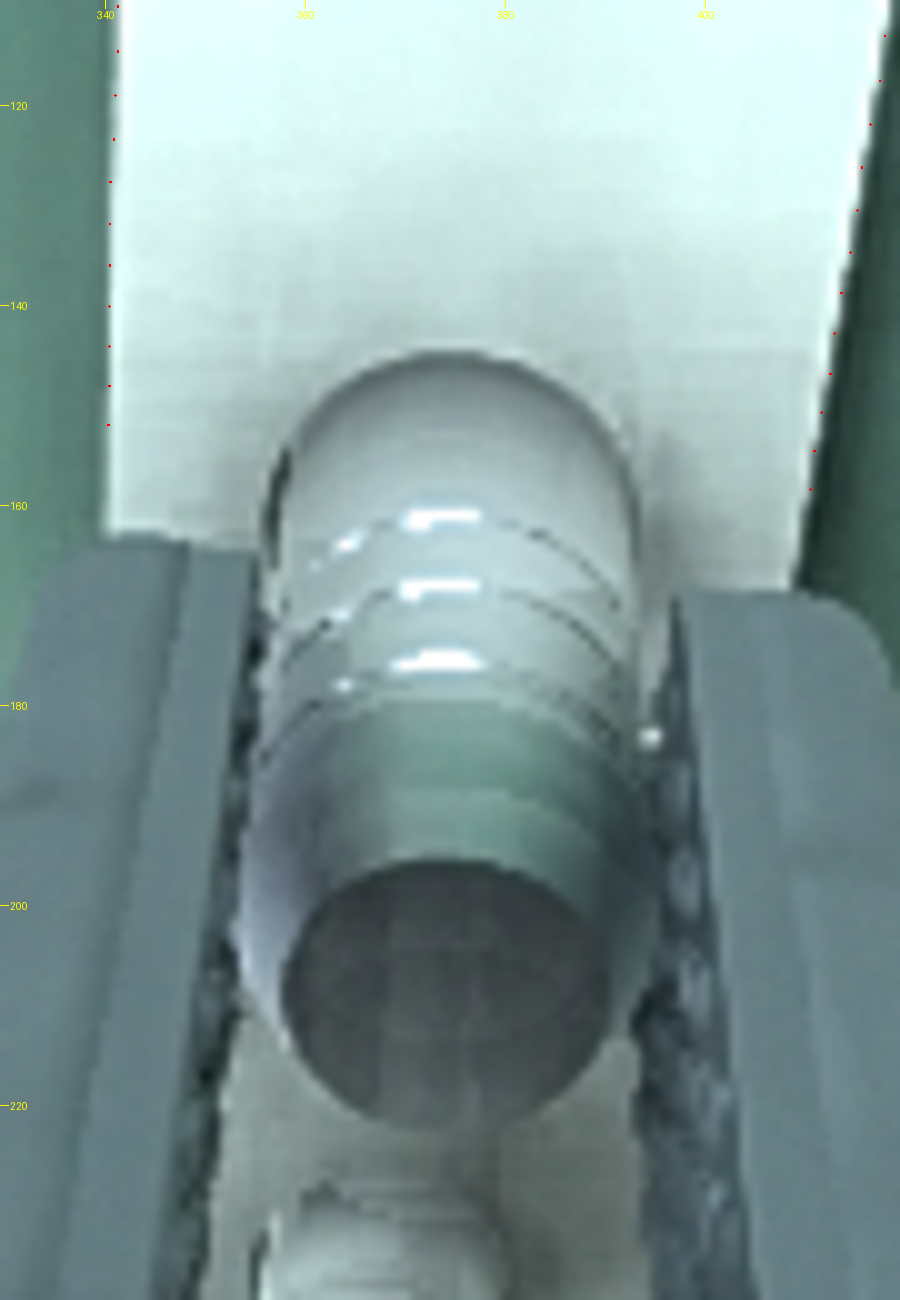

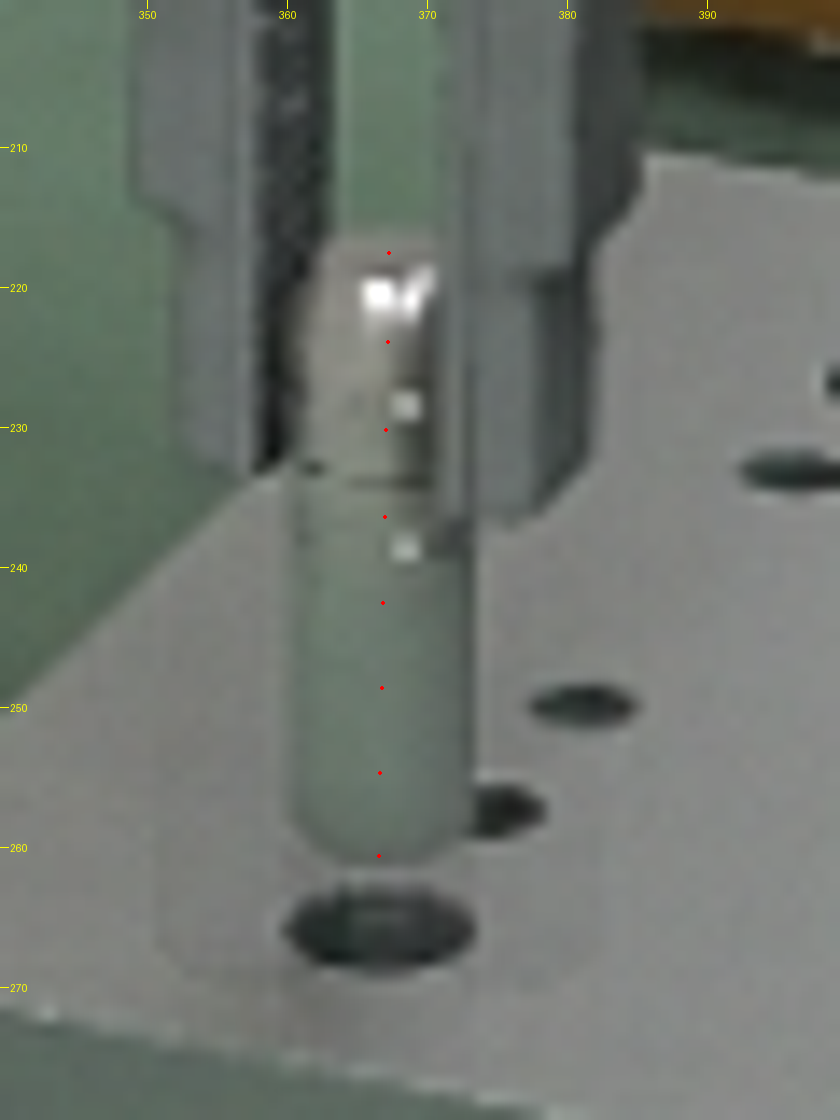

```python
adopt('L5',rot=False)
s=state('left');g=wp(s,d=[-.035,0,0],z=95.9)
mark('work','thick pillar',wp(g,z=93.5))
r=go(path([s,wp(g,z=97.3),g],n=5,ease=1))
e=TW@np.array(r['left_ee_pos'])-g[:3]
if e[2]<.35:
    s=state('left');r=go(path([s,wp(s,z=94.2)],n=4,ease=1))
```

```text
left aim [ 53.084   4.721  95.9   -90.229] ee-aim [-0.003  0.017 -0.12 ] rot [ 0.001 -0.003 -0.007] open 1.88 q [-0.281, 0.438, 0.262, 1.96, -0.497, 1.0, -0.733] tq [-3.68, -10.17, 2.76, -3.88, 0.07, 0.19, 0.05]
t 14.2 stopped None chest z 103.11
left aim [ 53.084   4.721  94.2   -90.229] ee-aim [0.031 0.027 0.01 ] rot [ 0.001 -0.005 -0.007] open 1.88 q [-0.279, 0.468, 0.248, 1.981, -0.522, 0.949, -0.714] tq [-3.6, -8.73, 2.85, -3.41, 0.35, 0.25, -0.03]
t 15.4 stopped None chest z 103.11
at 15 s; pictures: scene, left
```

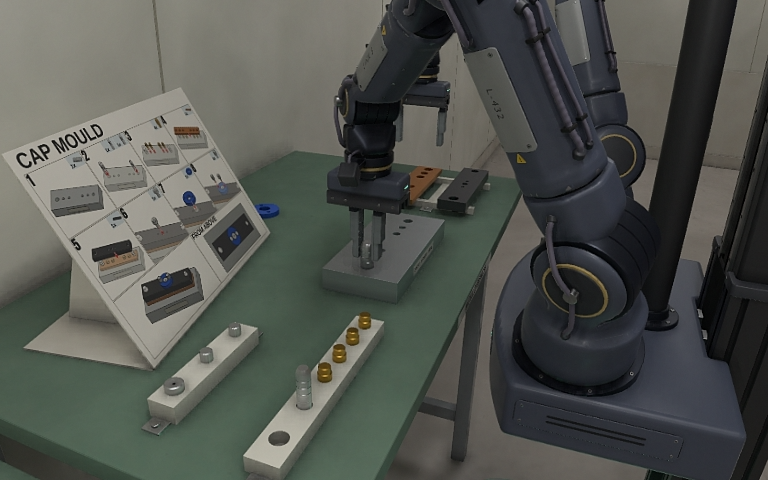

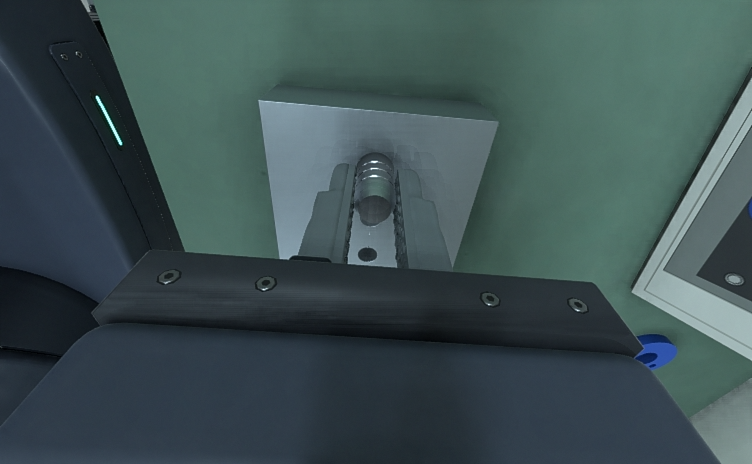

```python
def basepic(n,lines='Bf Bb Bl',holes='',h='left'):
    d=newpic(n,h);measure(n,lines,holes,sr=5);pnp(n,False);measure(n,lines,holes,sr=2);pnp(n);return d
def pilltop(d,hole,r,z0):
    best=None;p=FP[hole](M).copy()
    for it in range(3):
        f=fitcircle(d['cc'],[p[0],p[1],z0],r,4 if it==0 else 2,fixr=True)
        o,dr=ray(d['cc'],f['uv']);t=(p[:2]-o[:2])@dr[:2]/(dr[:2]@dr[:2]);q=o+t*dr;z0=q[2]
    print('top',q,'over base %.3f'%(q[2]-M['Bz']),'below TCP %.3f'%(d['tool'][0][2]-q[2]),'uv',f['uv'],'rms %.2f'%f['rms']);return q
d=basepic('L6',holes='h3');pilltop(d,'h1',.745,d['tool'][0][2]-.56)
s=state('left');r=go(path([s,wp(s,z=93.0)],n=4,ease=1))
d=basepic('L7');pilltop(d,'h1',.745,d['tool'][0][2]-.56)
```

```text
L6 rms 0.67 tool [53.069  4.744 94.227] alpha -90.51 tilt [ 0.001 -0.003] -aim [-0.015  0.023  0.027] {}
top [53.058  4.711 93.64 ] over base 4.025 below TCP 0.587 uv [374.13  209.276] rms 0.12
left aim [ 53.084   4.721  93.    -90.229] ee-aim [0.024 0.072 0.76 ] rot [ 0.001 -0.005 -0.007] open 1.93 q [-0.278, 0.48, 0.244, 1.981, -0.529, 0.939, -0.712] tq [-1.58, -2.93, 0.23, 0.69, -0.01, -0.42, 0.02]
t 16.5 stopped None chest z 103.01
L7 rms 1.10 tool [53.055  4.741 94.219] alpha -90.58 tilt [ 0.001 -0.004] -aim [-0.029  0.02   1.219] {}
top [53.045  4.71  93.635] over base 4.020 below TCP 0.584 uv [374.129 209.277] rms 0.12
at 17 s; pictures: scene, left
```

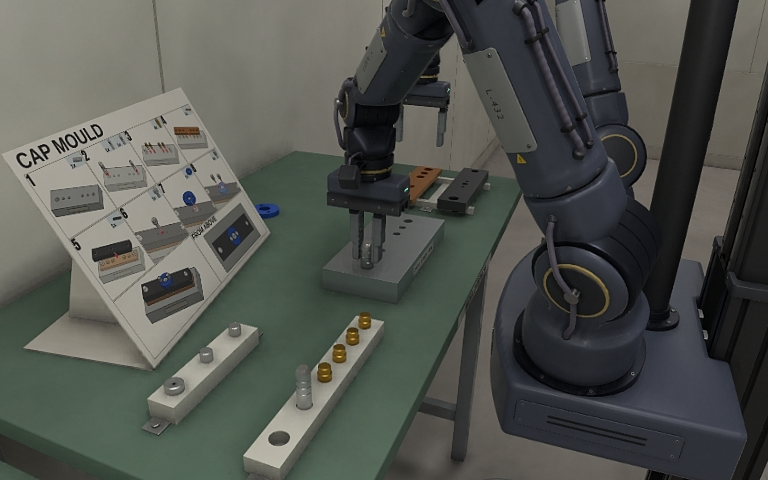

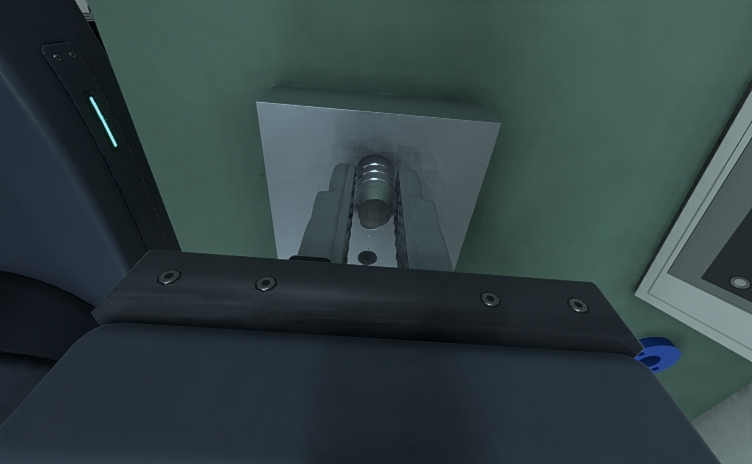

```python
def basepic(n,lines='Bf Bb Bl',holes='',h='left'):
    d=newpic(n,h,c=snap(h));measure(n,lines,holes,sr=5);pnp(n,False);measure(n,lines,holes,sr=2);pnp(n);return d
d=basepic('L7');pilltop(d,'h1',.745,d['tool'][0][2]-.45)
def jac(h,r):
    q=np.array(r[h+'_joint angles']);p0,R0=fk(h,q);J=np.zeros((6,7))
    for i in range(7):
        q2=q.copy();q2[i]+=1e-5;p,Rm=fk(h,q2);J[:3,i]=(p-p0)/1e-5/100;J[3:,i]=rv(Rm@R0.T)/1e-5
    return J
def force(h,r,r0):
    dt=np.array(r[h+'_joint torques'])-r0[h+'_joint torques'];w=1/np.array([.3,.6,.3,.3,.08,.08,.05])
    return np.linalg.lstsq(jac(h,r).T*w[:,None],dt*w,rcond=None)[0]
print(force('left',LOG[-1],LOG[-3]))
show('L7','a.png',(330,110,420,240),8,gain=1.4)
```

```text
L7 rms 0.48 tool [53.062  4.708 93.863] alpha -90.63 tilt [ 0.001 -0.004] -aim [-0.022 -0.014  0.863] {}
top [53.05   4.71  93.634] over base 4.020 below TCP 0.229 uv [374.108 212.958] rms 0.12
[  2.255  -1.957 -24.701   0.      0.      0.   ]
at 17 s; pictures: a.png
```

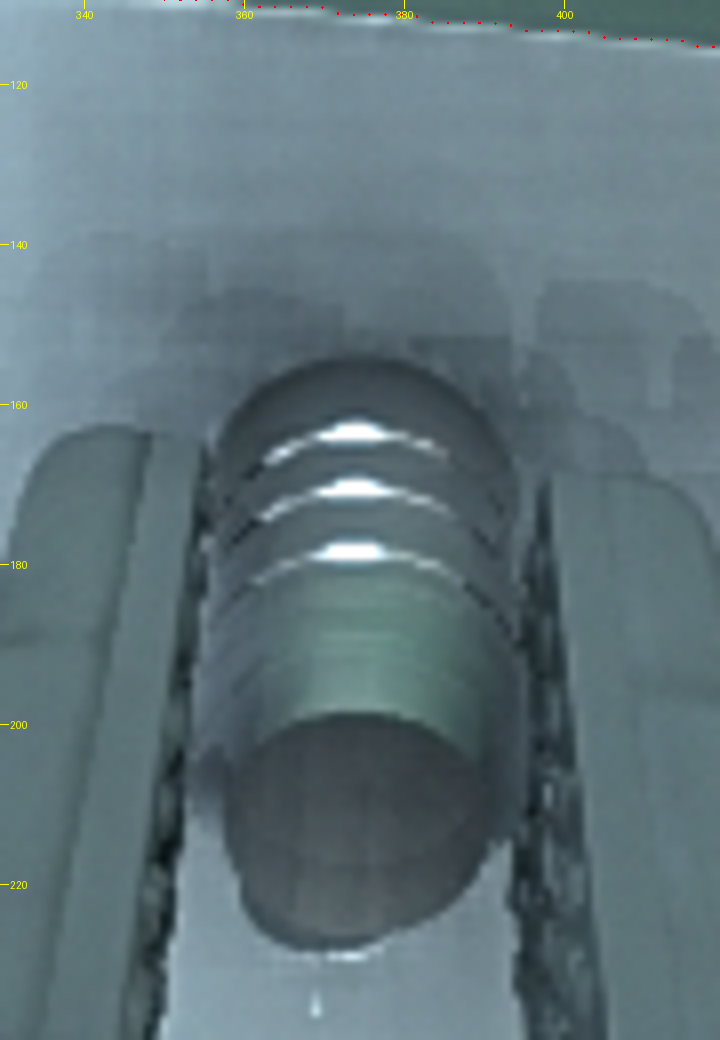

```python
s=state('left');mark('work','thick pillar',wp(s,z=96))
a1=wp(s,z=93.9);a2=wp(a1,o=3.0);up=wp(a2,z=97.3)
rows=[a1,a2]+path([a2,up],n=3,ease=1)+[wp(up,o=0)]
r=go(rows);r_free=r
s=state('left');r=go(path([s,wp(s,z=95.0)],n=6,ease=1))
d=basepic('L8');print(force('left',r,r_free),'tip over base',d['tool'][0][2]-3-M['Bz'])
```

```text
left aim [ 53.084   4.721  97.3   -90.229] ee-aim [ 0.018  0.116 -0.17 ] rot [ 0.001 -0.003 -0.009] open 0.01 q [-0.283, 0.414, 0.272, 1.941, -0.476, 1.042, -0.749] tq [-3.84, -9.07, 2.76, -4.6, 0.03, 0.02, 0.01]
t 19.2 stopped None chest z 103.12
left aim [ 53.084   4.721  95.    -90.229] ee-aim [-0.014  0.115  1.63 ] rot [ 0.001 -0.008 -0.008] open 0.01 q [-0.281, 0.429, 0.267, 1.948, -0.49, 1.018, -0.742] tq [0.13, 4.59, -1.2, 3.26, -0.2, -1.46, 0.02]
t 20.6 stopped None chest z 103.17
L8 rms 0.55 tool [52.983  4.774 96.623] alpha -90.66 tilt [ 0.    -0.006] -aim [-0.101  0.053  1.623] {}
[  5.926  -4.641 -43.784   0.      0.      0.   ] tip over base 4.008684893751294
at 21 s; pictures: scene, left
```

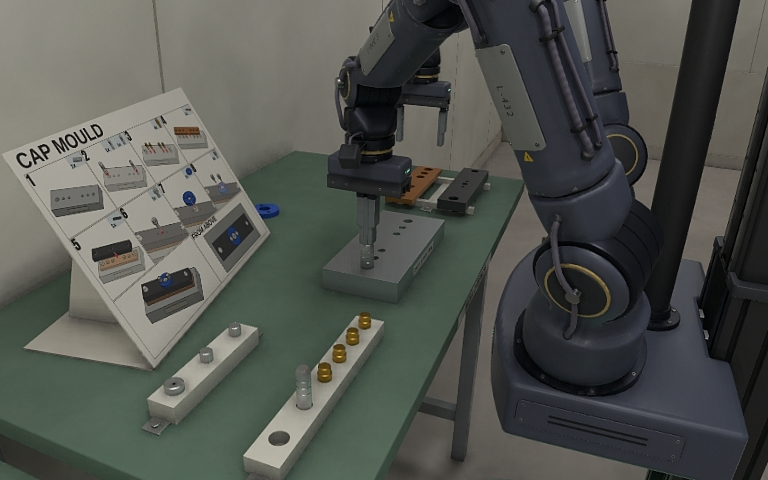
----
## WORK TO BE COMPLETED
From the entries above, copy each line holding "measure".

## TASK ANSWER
    d=newpic(n,h);measure(n,lines,holes,sr=5);pnp(n,False);measure(n,lines,holes,sr=2);pnp(n);return d
    d=newpic(n,h,c=snap(h));measure(n,lines,holes,sr=5);pnp(n,False);measure(n,lines,holes,sr=2);pnp(n);return d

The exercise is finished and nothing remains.